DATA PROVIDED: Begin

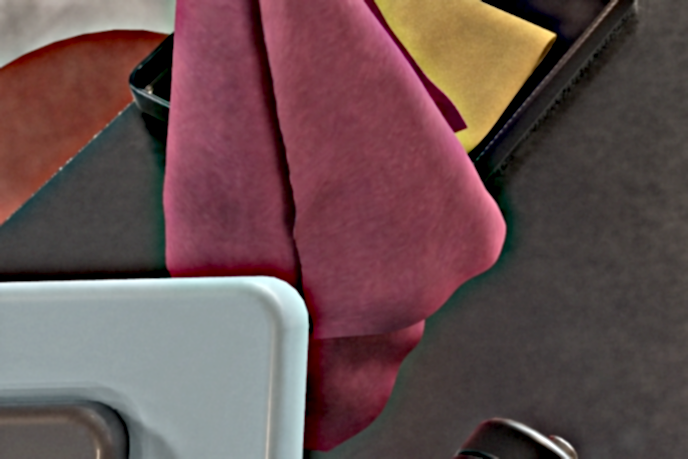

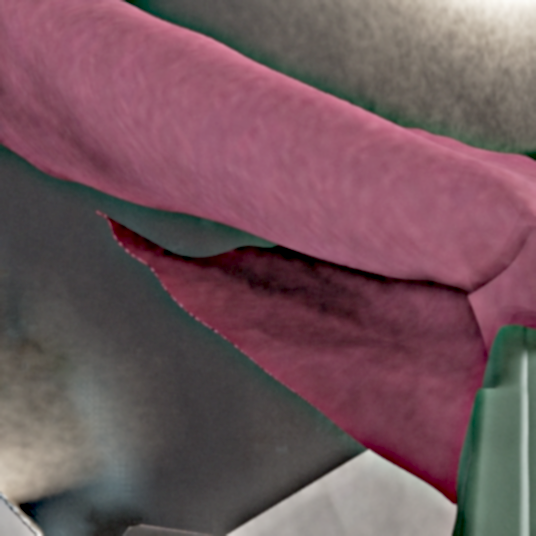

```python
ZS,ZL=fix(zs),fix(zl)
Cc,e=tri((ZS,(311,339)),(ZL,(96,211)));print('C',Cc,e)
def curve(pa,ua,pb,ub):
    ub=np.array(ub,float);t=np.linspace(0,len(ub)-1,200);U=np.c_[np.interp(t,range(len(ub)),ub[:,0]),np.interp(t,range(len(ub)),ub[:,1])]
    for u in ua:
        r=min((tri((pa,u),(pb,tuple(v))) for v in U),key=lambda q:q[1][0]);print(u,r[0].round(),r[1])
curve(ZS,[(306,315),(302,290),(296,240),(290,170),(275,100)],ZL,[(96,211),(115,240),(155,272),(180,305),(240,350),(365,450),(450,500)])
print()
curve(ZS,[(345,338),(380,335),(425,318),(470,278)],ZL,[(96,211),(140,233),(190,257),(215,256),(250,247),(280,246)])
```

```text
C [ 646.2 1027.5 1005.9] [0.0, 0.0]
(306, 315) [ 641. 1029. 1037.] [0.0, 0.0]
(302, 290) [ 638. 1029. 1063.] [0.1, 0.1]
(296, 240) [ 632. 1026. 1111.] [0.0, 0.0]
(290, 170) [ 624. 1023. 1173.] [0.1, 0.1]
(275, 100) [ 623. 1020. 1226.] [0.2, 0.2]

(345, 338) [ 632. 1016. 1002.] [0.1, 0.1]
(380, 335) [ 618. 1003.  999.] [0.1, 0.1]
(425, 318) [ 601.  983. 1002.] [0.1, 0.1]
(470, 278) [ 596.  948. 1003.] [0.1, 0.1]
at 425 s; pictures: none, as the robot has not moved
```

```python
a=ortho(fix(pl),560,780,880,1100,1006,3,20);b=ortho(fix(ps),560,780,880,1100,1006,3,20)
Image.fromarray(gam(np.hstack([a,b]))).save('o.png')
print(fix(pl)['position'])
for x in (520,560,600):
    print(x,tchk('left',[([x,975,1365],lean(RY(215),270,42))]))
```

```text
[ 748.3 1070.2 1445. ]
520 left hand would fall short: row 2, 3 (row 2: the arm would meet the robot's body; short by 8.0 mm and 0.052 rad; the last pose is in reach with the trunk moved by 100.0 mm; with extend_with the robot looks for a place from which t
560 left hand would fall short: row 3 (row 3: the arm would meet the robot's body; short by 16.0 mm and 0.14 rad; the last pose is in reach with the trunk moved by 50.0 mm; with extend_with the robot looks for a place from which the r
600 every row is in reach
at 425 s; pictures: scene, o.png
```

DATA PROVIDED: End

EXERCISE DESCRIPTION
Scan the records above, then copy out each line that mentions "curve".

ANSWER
def curve(pa,ua,pb,ub):
curve(ZS,[(306,315),(302,290),(296,240),(290,170),(275,100)],ZL,[(96,211),(115,240),(155,272),(180,305),(240,350),(365,450),(450,500)])
curve(ZS,[(345,338),(380,335),(425,318),(470,278)],ZL,[(96,211),(140,233),(190,257),(215,256),(250,247),(280,246)])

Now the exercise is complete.